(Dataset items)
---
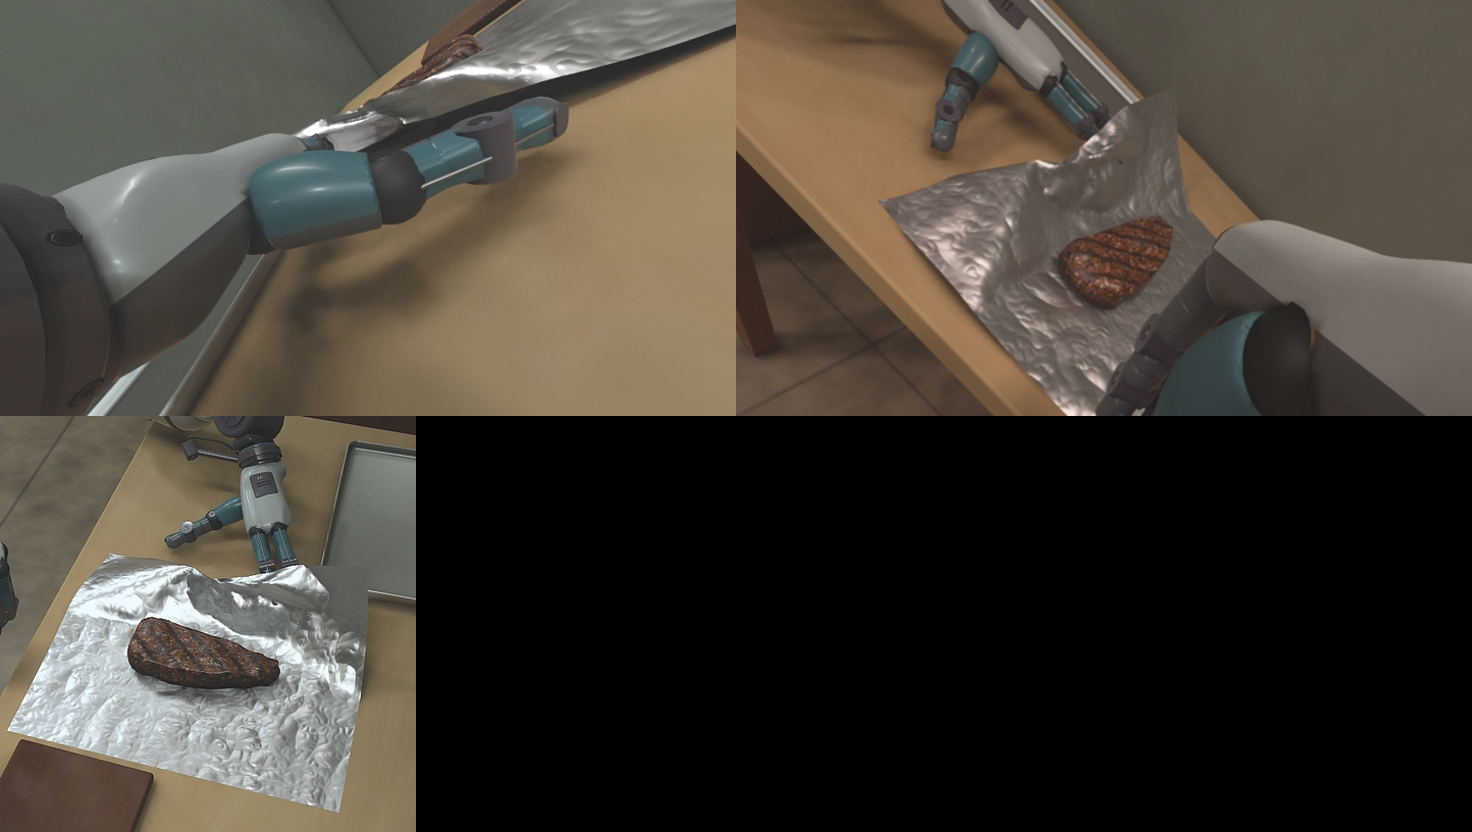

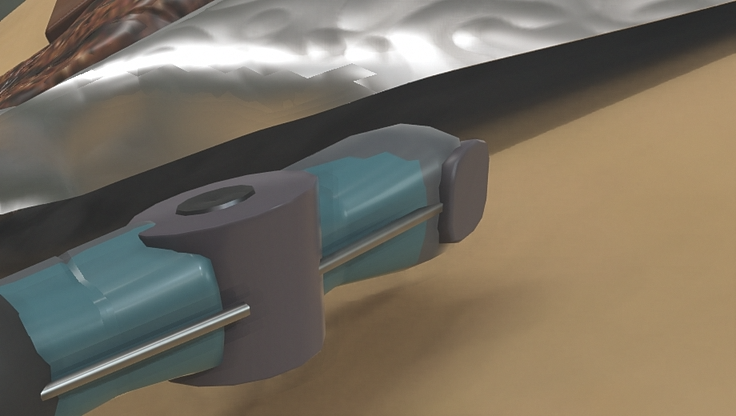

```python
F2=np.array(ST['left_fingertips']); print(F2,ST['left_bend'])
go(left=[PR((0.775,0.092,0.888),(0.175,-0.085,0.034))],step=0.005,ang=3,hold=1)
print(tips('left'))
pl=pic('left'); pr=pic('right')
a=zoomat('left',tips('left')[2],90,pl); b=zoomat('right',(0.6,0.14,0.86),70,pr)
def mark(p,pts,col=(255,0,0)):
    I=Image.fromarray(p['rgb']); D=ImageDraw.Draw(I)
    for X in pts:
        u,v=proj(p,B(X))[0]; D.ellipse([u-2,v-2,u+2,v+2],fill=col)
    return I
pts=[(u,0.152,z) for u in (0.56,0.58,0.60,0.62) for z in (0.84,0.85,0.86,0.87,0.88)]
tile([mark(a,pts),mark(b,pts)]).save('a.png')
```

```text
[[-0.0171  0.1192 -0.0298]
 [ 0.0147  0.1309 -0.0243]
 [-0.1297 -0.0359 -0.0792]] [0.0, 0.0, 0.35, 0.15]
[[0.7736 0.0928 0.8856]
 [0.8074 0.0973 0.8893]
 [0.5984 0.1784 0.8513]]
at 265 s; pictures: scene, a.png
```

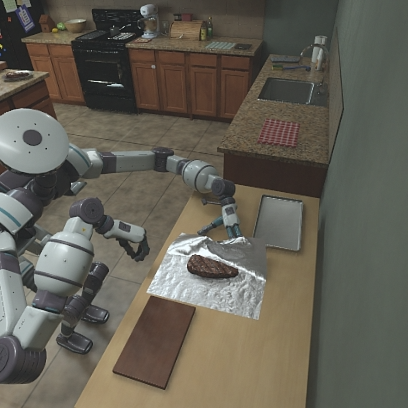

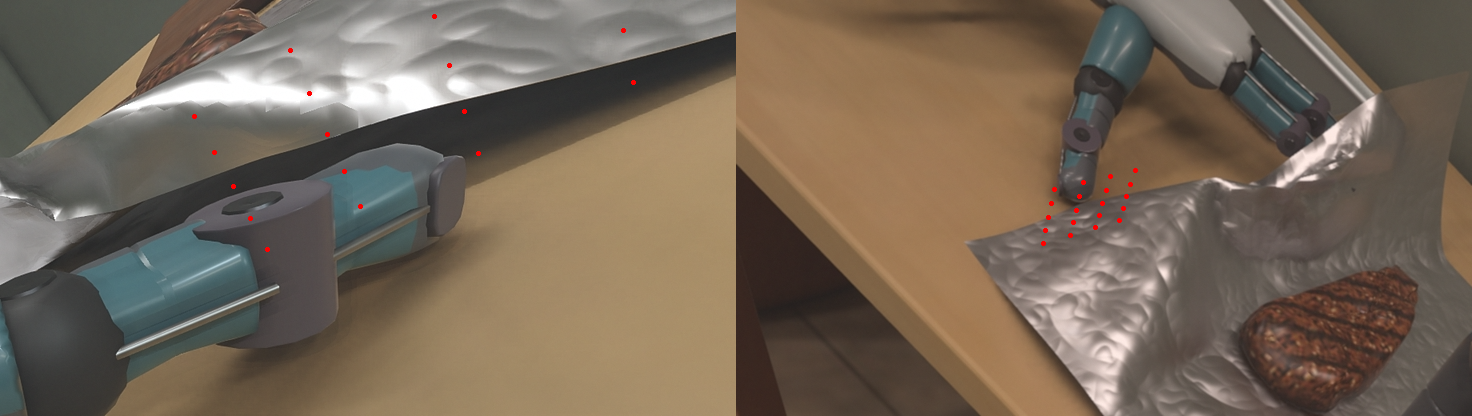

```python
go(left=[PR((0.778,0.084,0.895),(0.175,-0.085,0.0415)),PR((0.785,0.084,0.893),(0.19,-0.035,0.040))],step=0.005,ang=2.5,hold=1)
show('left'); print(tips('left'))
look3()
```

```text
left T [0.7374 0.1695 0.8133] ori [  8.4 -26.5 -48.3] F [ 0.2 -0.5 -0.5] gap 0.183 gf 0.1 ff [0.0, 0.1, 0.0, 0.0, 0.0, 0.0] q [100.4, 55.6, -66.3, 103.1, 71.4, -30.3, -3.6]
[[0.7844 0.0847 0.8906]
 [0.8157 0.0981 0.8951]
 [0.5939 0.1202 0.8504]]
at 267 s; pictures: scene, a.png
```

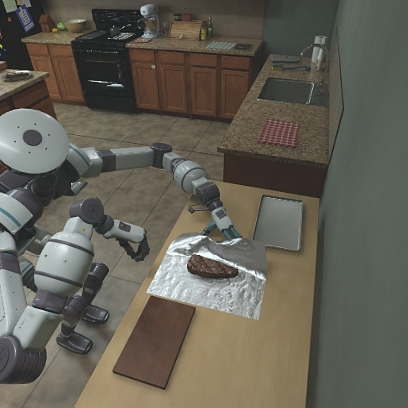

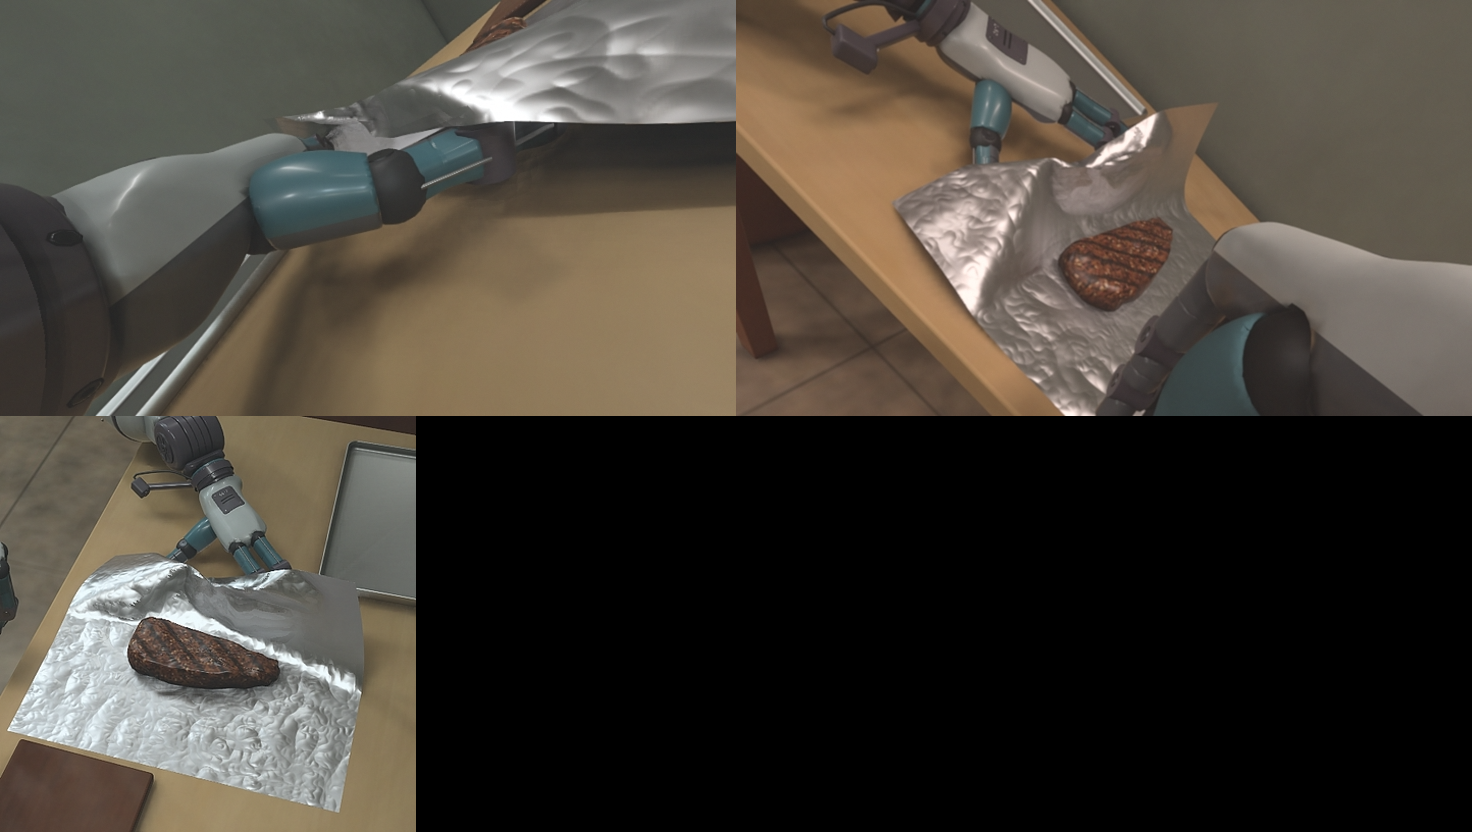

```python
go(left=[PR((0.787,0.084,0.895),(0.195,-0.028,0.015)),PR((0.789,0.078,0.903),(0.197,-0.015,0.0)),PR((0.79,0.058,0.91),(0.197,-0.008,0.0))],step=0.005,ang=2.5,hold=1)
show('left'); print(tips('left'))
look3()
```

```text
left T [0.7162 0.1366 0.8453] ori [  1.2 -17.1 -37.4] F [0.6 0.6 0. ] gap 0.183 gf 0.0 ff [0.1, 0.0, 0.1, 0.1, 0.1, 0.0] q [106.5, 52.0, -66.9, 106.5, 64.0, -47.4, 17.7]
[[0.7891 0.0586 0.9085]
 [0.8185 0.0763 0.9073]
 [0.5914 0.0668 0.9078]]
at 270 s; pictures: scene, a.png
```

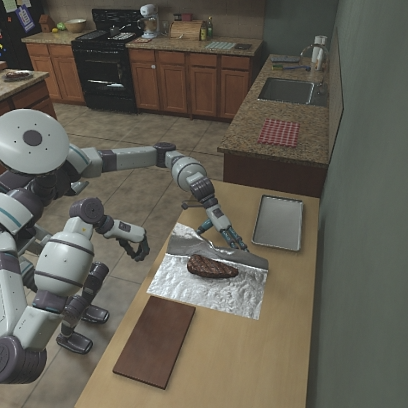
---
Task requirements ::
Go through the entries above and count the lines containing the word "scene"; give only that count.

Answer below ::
3